Biking in America’s Most Bicycle-Friendly City: Portland

Ed Forester by Ed Forester June 25, 2014   Activities

For much of the year—most of it, if we’re being honest—Portland isn’t really all that great for biking. There’s the rain, for one thing, which is ever-present for about eight months straight beginning each October. Then depending where you are in town, there are the hills—not quite as problematic as they can be in Seattle or San Francisco, but in no way the ideal grade for easy biking. And we can’t forget to mention Portland’s growing MAX train system, which means an ever-extending network of bicycle-jarring tracks. 

My point is that if you were to travel to Portland anytime between October and May, you might find yourself asking how the city earned its renown for being the most bike-friendly place in the country. There are two key reasons why Bridge Town takes the title… 

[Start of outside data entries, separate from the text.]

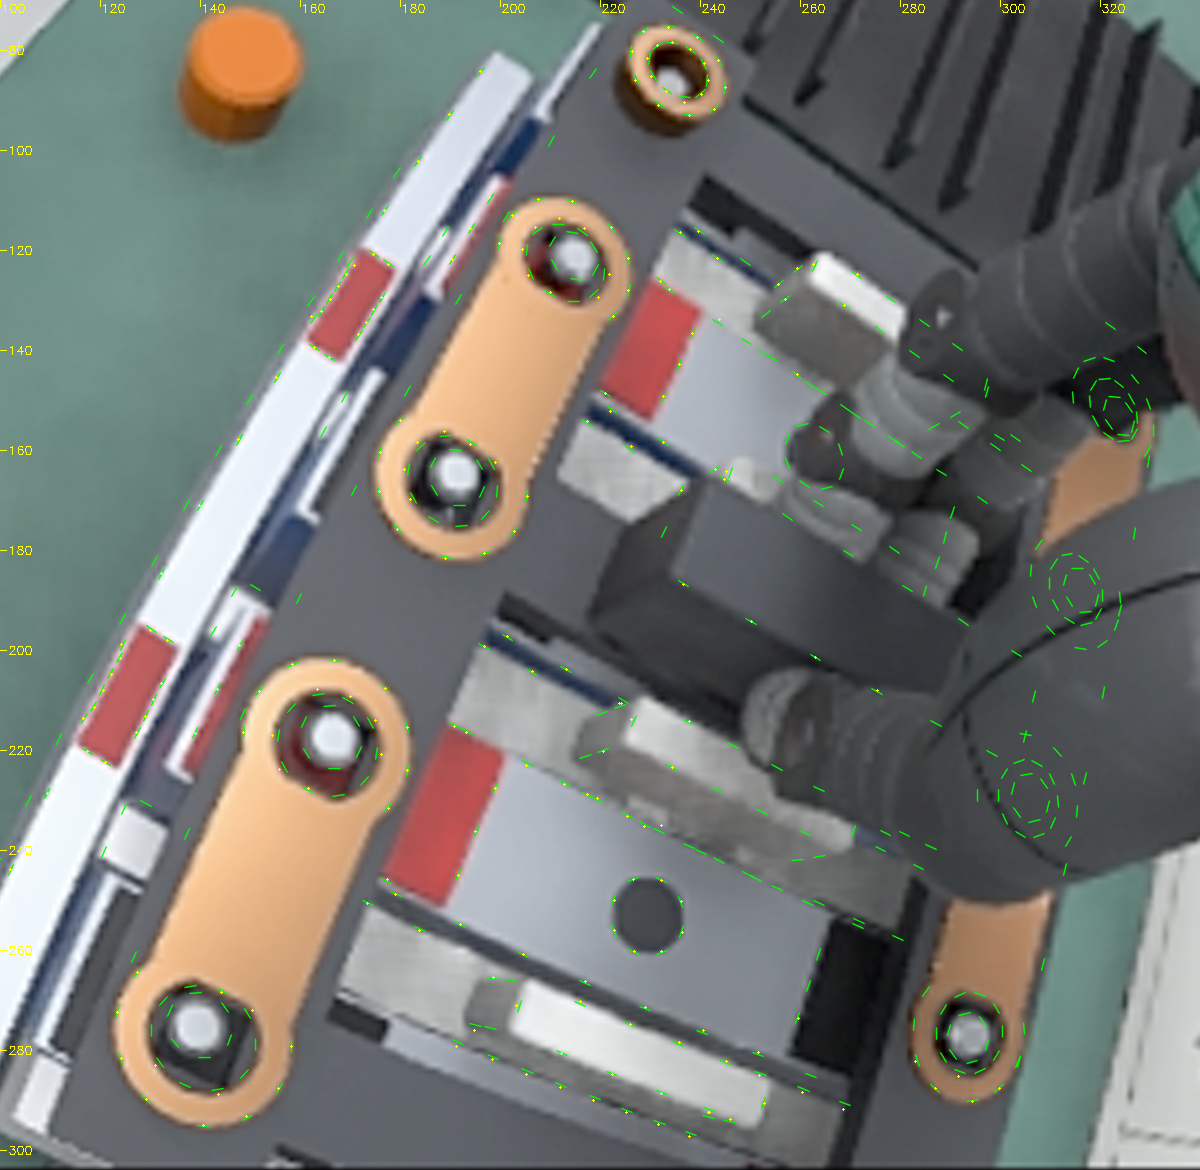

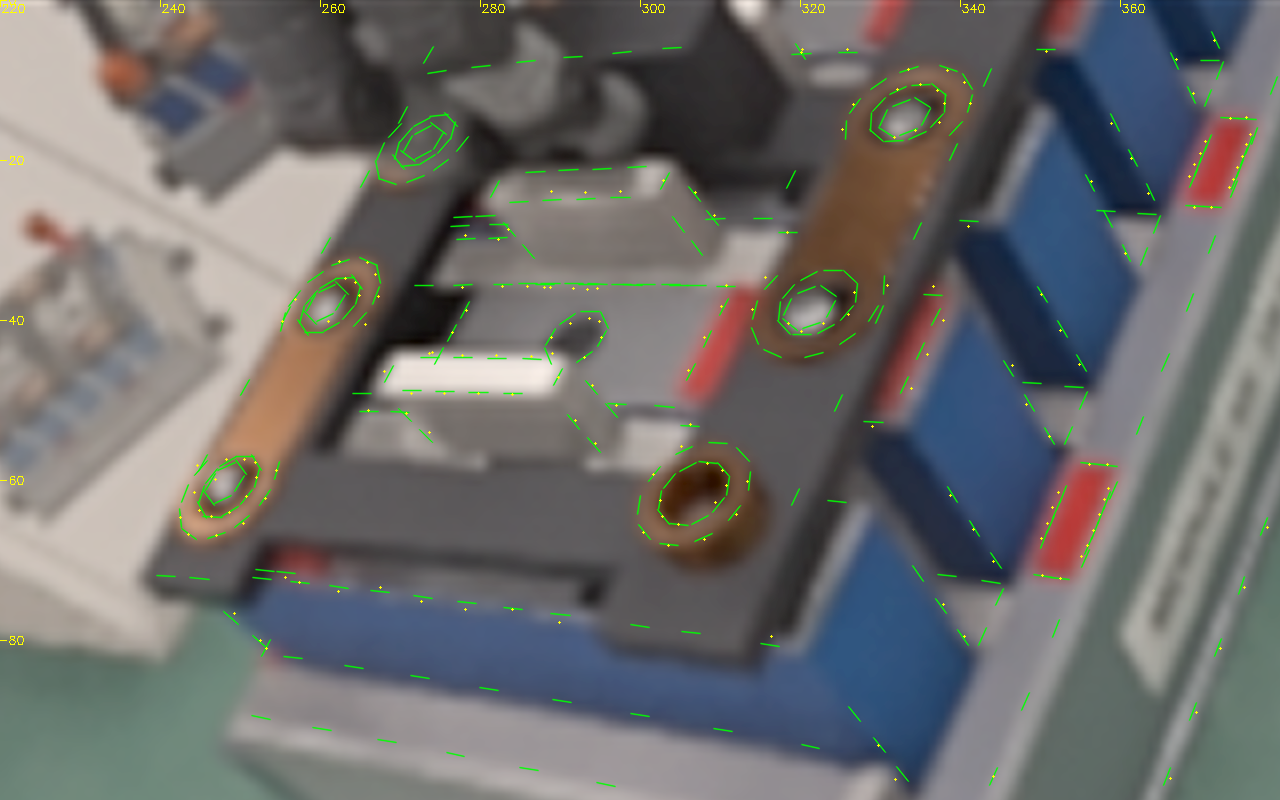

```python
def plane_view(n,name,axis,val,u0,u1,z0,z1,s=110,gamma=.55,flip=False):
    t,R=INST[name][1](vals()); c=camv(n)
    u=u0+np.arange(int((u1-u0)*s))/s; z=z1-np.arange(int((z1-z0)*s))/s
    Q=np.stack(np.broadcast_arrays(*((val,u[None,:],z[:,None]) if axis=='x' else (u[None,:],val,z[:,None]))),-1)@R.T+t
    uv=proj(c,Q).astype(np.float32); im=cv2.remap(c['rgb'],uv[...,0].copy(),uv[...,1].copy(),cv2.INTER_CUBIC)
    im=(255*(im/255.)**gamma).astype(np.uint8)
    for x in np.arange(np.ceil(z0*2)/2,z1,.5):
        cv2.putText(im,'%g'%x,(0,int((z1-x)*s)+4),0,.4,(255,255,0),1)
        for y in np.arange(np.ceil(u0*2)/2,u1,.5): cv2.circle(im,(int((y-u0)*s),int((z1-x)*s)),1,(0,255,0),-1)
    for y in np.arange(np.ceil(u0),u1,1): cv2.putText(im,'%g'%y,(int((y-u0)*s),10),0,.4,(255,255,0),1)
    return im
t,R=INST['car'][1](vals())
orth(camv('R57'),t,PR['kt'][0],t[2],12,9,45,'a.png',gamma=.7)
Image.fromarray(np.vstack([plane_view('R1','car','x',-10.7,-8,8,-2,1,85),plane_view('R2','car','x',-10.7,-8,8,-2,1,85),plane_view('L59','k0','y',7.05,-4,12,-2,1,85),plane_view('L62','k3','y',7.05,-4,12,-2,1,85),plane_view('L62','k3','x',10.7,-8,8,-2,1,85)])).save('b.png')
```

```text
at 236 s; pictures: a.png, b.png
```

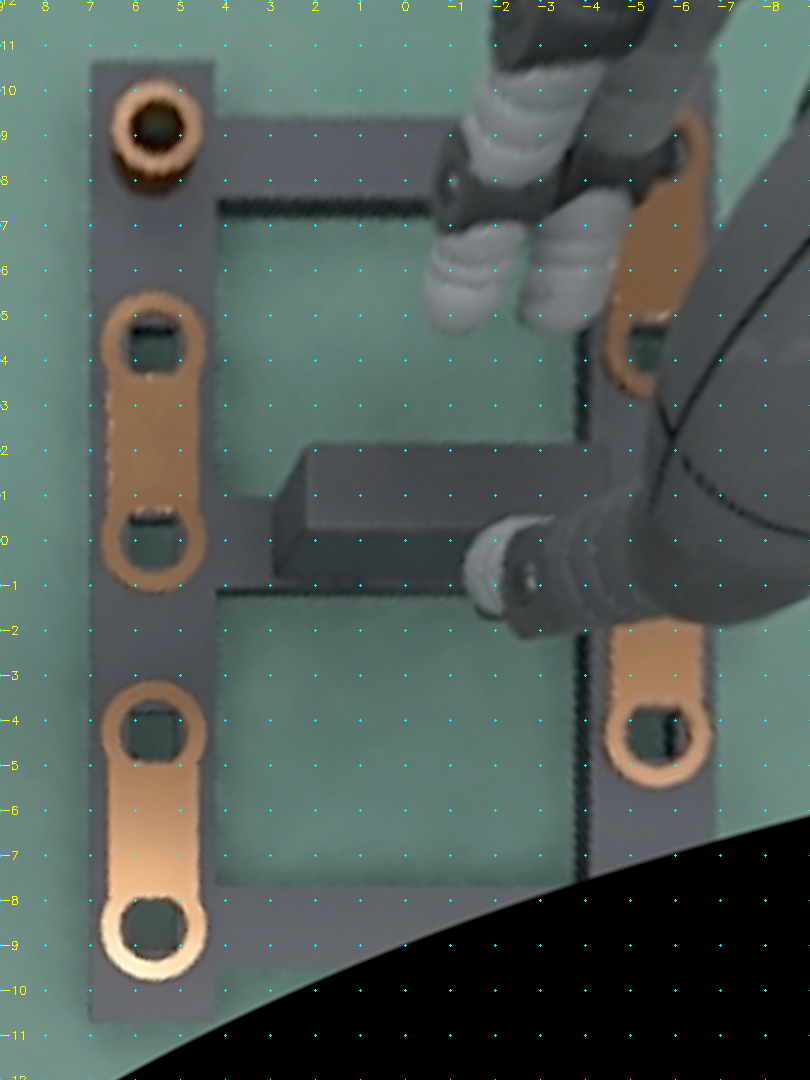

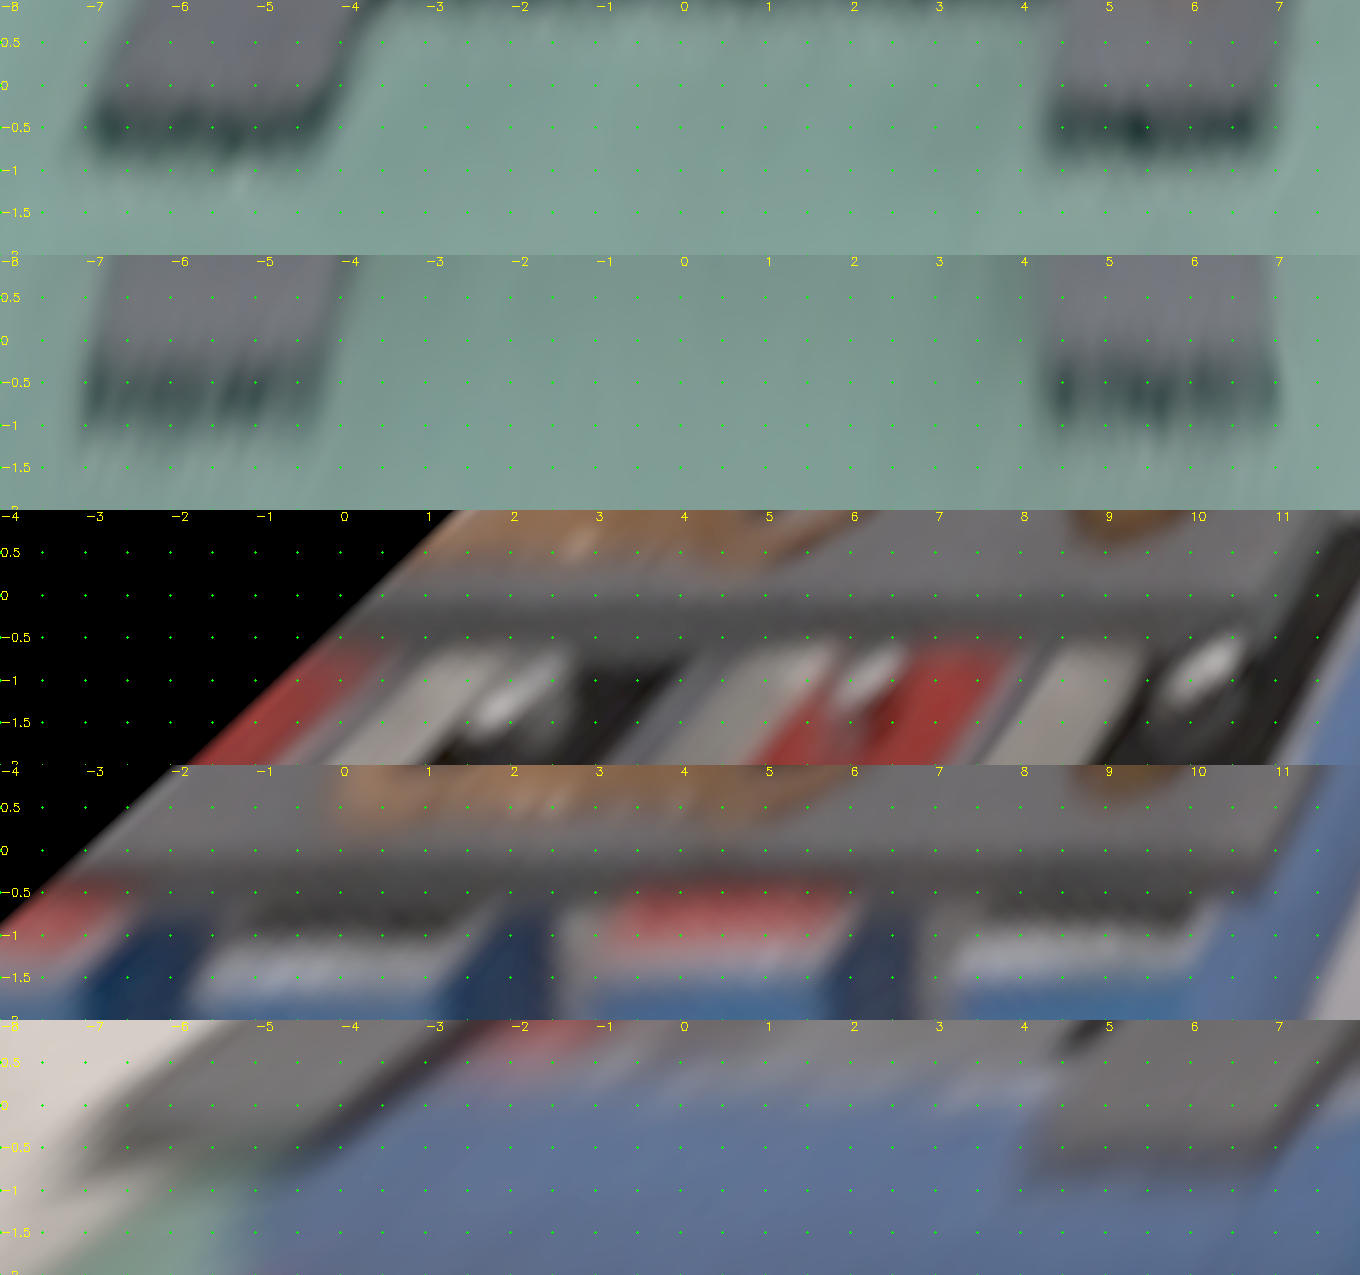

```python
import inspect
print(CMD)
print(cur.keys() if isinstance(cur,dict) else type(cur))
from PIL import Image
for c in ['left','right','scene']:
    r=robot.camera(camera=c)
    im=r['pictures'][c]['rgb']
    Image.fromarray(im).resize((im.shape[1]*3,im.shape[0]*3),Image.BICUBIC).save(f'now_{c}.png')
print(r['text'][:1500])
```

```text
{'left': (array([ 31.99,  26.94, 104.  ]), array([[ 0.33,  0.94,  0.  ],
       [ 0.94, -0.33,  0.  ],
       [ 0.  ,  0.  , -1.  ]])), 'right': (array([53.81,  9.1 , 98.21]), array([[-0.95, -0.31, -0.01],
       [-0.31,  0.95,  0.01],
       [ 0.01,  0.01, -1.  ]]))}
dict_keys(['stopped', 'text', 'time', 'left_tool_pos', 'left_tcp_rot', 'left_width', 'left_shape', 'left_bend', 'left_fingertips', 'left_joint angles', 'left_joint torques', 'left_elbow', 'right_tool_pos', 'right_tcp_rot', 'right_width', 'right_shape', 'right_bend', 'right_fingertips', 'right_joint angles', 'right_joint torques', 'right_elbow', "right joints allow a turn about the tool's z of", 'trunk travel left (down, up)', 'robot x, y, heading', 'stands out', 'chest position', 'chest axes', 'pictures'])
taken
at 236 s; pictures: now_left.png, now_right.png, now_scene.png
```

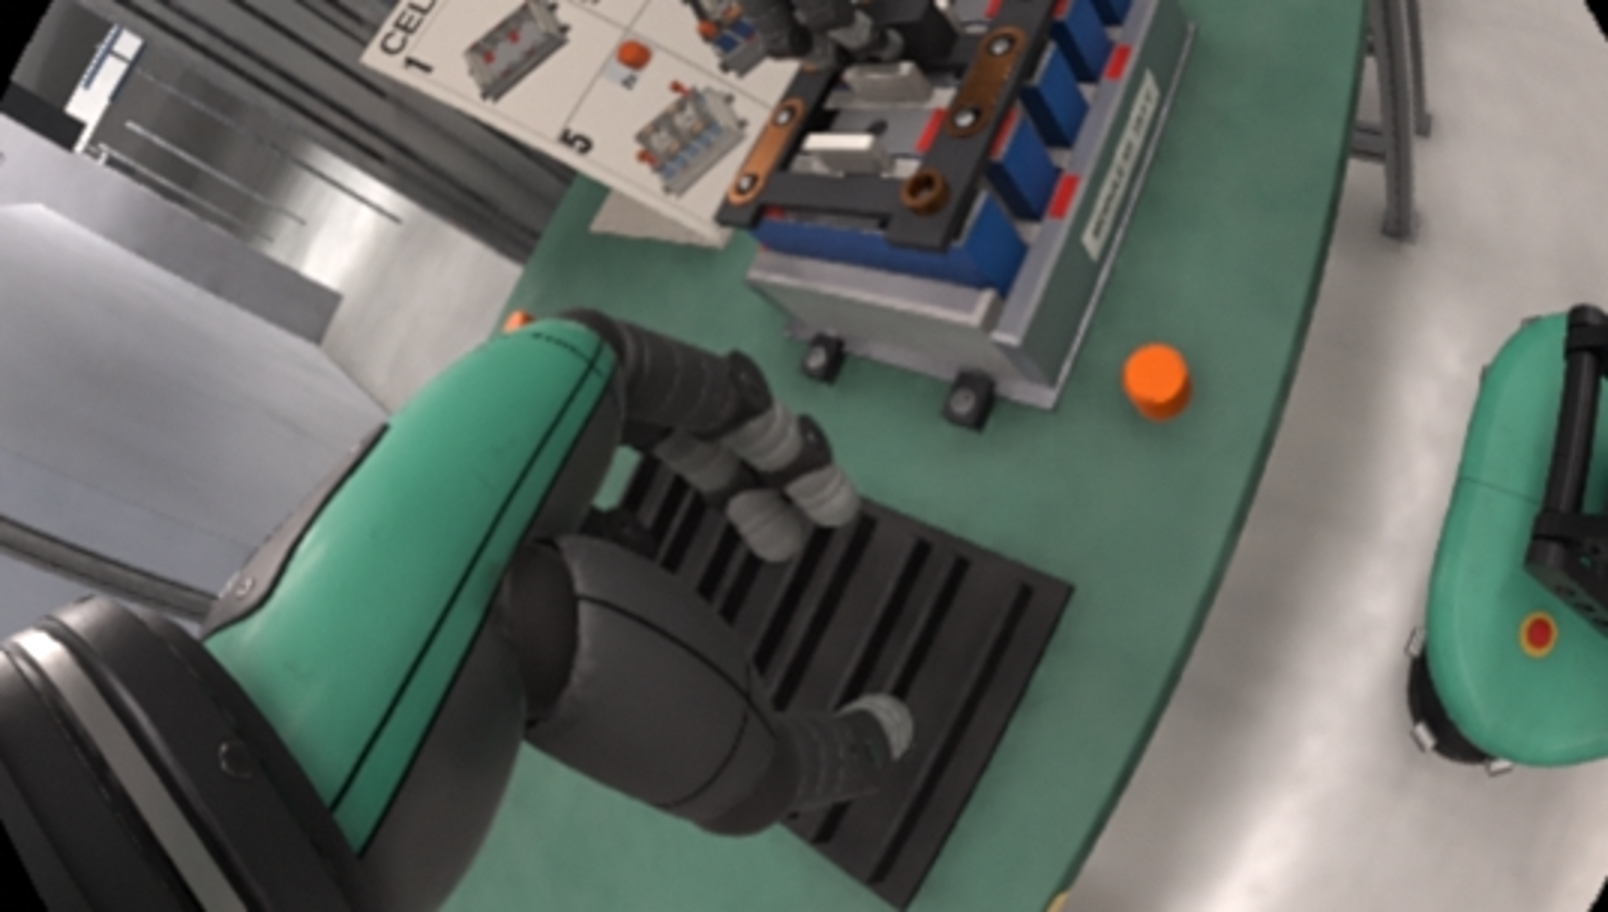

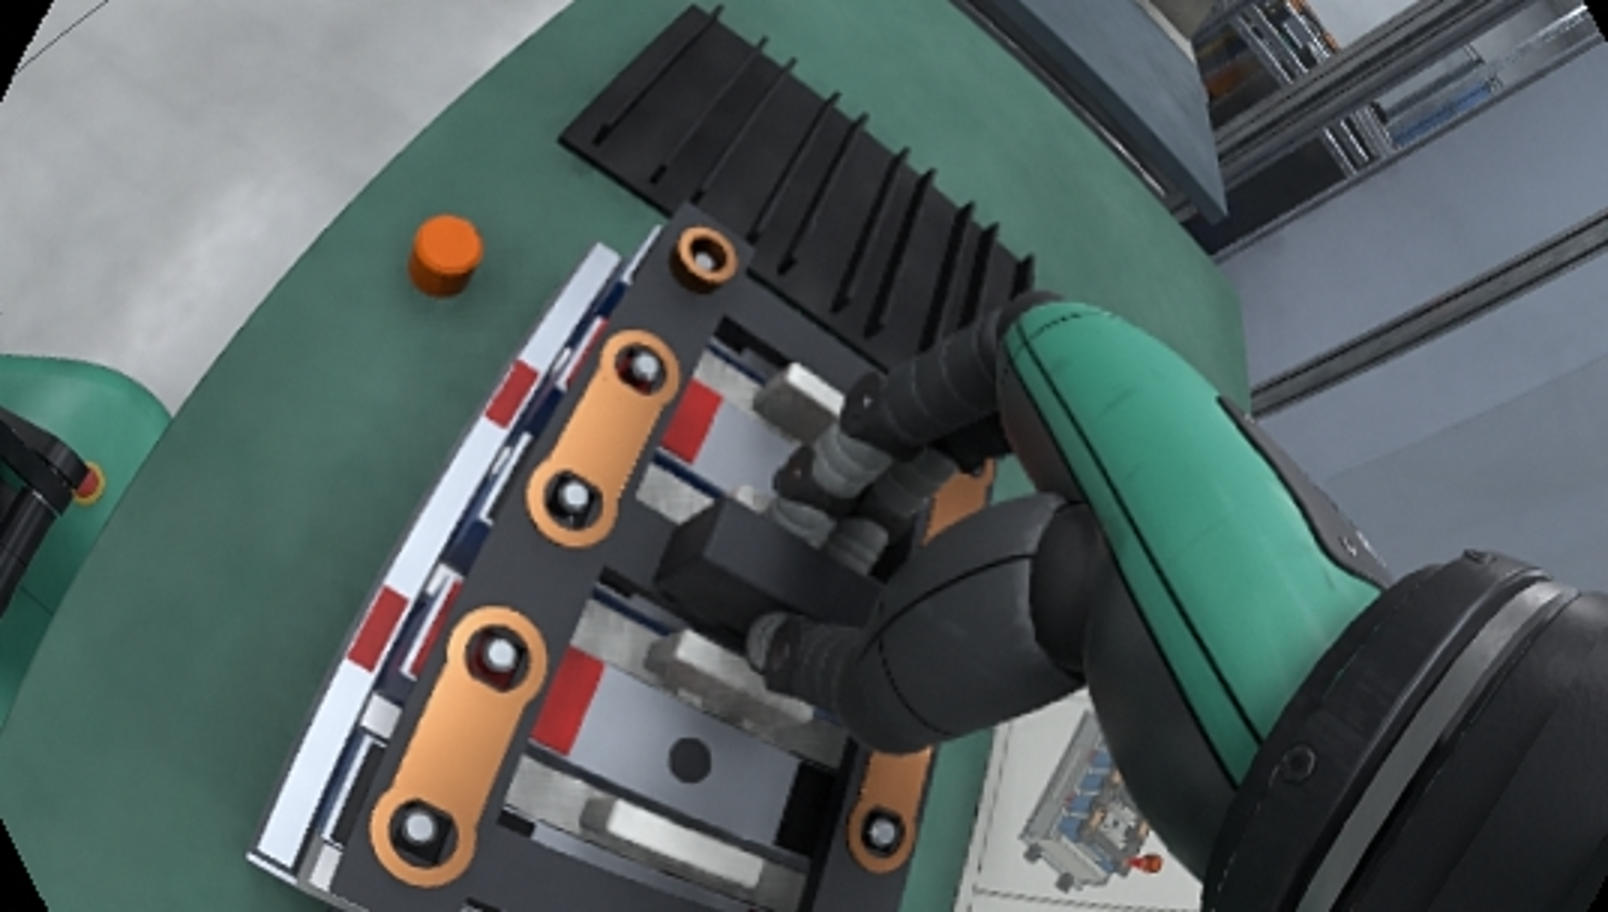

First, Portlanders in general are a hearty, dedicated bunch who tend to be committed to both fitness and environmentally-friendly behavior. Clad in an armor of North Face raingear, Portland bicyclists pedal forward with an aloofness to the rain that borders on scorn. 

Second, once Portland’s rainy season comes to a close, the city transforms into nothing short of a cyclist’s paradise. From late spring until early autumn the weather is neither too hot nor too cold, the pavement is rarely if ever slicked with rain, and the streets are filled with oddly-garbed Portlandites, most of whom are on their way to their next tallboy of PBR or a front-porch barbeque, or both. If you’re looking to travel to Portland for the biking, this is the best time for it. 

It is during this period when the Zoobombers pedal into action; a group of more-or-less city sanctioned riders who mount child-sized bikes then blast down a steep hill that runs through the zoo at top speed. 

June also brings Pedalpalooza, a three week orgy of cycling events which include races, performance art, food stands, bike polo, a gay pride bike parade, and the largest naked bike ride on the planet. Many cities around the globe participate in the World Naked Bike Ride, but no city draws anywhere near as many bare-bicyclists as Portland. It was estimated that 8,000 people took part in the last one. 

The season of unbridled biking doesn’t stop there, with events such as the Cirque du Cycling taking place in the historic Mississippi district, Bridge Pedal setting bicyclists loose on the temporarily automobile-free bridges (of which there are many in Portland), and the Portland Twilight Criterium, which beckons some of the nation’s leading bicyclists for the largest race in the region.

Despite the fact that Portland’s ideal biking season blooms only for a short while, the city remains bike-friendly year round. 

Portland Street Biking

Bike lanes are becoming almost ubiquitous. Virtually every major road is bordered by a green bike lane. There are also a number of bike routes that were carefully selected to make summiting the hill in the north part of town less of a task—northbound runs along Williams St. with southbound paralleling one block away on Vancouver Ave. Portland is so alternative-transportation friendly, that it even has specially charted skateboarding routes. 

Bike parking is just as readily available, with some bars practically competing to offer the most stands and locking options. Then you have bike-oriented bars like Hopworks Bike Bar and BrewCycle, a bike shop on every other block, and the most expansive array of widely varying bicycle monstrosities you could ever imagine. The “fixie” is no longer king of the Portland bike scene. That crown goes to Frankensteins—the swing bikes, the tall bikes, and a million other piecework designs.

When all is said and done, if you’re looking to travel a U.S. destination of unrivaled bikeability, pedal your way to Portland.